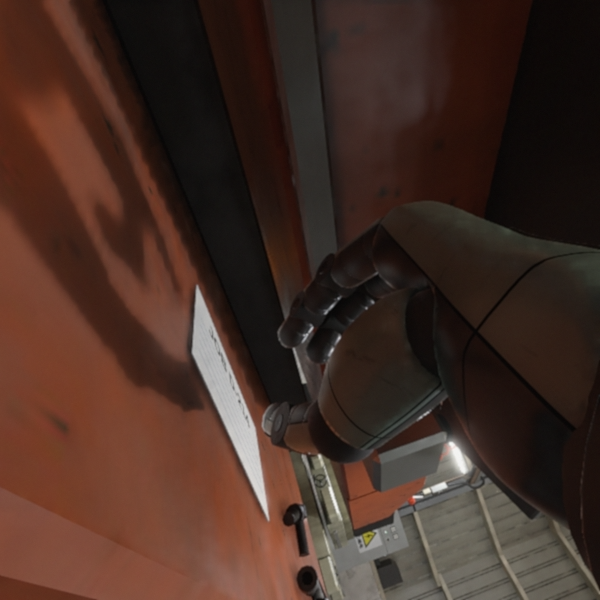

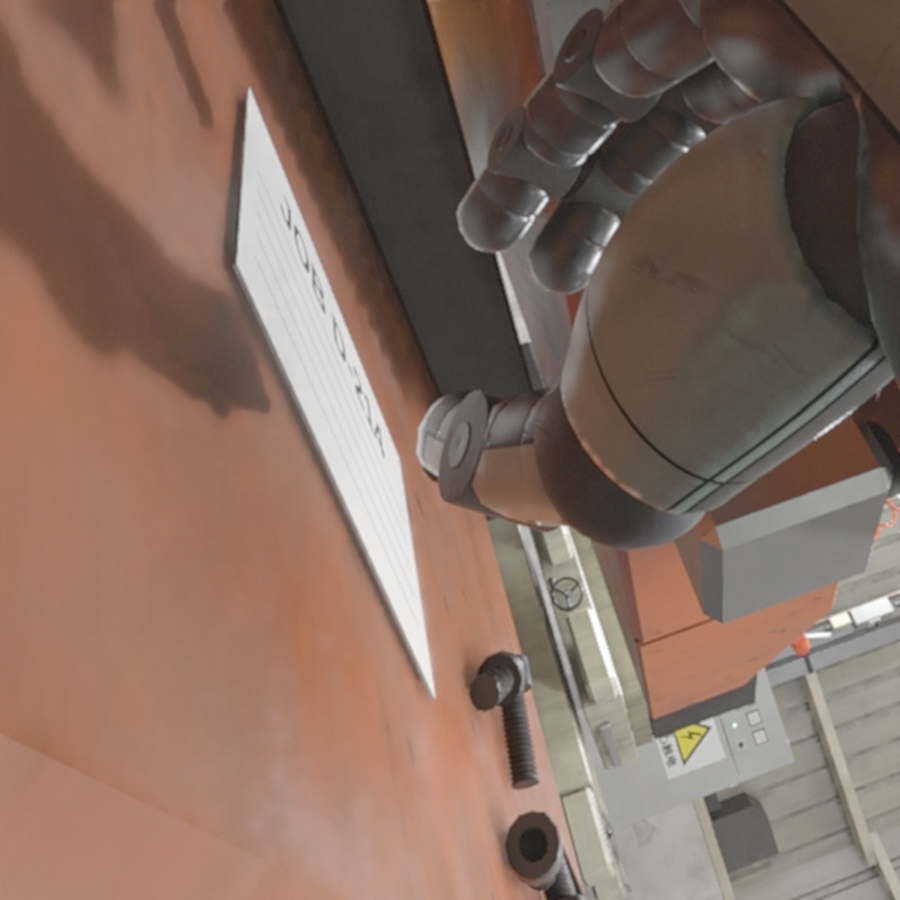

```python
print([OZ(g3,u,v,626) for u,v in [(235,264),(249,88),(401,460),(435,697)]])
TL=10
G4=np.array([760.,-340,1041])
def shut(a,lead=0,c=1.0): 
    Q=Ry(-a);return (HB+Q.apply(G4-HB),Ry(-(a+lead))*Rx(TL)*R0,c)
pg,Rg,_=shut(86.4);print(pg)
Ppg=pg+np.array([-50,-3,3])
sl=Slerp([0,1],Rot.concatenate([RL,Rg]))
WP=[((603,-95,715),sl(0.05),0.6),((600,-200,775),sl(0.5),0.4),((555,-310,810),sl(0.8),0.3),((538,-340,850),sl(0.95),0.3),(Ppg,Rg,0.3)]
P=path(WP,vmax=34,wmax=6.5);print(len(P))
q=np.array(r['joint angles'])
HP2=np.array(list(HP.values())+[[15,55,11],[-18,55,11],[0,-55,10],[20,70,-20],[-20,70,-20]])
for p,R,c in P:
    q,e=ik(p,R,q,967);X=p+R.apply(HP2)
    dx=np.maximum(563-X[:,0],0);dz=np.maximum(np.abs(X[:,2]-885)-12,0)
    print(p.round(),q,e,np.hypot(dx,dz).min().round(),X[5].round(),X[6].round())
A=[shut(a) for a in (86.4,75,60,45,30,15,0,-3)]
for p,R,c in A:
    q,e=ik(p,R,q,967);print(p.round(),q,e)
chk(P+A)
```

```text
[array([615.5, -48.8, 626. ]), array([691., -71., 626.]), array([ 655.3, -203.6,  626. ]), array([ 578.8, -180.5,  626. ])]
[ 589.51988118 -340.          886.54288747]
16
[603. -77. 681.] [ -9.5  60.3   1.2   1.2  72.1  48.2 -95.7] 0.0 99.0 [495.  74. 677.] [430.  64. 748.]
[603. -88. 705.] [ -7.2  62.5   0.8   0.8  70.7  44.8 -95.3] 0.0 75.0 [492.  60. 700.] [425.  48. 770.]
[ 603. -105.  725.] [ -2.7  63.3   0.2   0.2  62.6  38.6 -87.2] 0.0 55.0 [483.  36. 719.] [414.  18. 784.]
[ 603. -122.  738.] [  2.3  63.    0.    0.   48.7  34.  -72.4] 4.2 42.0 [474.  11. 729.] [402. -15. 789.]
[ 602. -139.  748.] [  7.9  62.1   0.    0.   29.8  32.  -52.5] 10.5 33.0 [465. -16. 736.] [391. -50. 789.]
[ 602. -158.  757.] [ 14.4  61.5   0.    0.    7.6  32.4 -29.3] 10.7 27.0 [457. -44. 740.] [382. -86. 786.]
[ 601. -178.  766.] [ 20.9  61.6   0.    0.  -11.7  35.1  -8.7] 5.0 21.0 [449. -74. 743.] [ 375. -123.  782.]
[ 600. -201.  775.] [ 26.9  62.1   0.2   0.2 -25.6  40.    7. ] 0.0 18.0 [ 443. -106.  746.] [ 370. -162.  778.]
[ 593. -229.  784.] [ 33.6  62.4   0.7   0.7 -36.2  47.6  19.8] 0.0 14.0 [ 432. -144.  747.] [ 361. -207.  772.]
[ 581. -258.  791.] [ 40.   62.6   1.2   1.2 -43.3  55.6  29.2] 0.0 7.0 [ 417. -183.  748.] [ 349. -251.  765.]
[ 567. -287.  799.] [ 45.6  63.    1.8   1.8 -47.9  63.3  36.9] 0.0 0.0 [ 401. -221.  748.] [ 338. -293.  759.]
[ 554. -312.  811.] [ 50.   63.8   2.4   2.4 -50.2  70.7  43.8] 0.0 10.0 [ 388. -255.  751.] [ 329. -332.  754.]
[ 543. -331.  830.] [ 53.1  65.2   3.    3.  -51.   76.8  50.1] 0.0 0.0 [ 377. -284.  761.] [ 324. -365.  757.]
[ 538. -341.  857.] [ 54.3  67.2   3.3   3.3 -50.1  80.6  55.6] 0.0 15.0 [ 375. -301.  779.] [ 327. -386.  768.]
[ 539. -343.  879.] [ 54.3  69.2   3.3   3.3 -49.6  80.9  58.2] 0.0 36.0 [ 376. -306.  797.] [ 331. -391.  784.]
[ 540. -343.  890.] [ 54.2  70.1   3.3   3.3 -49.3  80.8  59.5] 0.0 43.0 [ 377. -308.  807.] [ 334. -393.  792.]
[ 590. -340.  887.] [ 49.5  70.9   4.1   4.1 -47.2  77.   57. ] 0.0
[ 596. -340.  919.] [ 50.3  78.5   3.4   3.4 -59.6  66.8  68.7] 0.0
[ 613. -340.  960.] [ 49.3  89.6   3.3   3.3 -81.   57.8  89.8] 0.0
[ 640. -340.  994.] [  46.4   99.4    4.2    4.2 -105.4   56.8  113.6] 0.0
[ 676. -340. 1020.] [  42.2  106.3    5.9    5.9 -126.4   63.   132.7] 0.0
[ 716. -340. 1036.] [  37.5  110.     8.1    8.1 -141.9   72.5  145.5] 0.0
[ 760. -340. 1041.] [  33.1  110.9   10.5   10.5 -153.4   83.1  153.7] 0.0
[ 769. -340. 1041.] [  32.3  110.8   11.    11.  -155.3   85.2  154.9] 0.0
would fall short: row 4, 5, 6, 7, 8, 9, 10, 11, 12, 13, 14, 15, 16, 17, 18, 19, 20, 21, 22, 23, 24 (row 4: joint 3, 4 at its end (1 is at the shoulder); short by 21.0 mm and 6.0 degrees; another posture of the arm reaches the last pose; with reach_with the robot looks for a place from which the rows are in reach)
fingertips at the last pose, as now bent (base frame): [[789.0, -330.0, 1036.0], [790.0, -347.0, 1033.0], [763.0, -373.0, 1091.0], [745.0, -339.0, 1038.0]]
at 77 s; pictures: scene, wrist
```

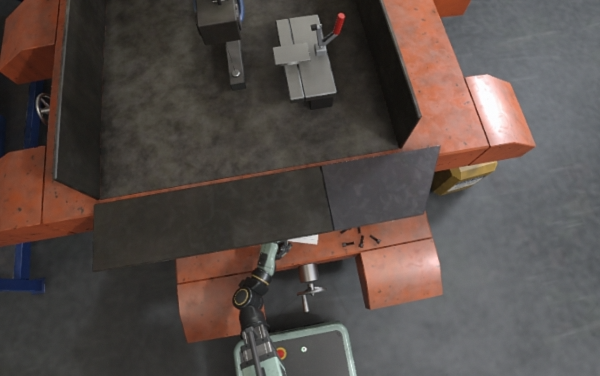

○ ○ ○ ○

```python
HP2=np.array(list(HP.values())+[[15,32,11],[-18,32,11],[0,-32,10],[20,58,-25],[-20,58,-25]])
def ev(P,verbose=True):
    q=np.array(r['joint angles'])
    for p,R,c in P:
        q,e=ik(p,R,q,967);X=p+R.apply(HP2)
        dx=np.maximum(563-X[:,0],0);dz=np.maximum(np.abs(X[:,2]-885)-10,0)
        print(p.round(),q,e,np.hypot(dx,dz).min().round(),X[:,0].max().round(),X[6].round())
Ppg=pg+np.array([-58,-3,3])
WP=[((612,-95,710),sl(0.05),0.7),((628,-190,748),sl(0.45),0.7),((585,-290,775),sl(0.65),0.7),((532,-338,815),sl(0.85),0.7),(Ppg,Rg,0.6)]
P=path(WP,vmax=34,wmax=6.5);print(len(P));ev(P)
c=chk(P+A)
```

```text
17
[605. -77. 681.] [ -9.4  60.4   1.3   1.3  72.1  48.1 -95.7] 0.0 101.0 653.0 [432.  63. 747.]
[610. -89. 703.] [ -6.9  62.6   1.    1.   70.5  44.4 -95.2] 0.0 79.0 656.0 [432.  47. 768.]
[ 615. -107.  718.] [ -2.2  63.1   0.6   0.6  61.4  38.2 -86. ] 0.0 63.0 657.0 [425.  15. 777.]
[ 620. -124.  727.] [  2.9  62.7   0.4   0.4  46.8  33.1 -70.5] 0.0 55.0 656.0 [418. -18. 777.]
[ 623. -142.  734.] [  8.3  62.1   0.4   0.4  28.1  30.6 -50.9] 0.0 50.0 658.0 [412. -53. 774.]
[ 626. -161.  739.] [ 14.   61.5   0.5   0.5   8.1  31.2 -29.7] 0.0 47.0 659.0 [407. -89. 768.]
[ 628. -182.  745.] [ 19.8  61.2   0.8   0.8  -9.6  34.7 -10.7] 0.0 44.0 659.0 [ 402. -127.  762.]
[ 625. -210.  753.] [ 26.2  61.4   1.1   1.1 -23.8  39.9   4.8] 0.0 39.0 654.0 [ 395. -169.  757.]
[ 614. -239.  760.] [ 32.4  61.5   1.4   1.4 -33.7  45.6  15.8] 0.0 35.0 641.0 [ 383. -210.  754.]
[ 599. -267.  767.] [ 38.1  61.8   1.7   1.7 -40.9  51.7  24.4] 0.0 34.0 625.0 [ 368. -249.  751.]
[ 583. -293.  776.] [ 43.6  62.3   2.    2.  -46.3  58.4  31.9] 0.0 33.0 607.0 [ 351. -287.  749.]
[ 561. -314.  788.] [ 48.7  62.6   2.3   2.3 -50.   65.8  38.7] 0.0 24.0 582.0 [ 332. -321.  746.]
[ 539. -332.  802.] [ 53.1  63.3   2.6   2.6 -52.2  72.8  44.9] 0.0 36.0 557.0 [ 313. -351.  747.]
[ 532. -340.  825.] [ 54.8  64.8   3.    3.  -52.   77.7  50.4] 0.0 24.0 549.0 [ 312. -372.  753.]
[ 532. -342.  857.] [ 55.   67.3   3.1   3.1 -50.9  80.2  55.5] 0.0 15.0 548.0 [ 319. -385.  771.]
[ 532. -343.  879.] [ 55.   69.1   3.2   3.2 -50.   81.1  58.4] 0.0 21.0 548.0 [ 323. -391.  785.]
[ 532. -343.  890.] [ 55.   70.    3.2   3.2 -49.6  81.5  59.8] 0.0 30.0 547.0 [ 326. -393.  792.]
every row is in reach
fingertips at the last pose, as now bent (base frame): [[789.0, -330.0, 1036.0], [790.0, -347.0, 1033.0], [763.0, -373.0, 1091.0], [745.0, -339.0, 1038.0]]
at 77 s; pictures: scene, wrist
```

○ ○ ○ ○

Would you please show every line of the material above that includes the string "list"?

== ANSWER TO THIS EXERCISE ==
HP2=np.array(list(HP.values())+[[15,55,11],[-18,55,11],[0,-55,10],[20,70,-20],[-20,70,-20]])
HP2=np.array(list(HP.values())+[[15,32,11],[-18,32,11],[0,-32,10],[20,58,-25],[-20,58,-25]])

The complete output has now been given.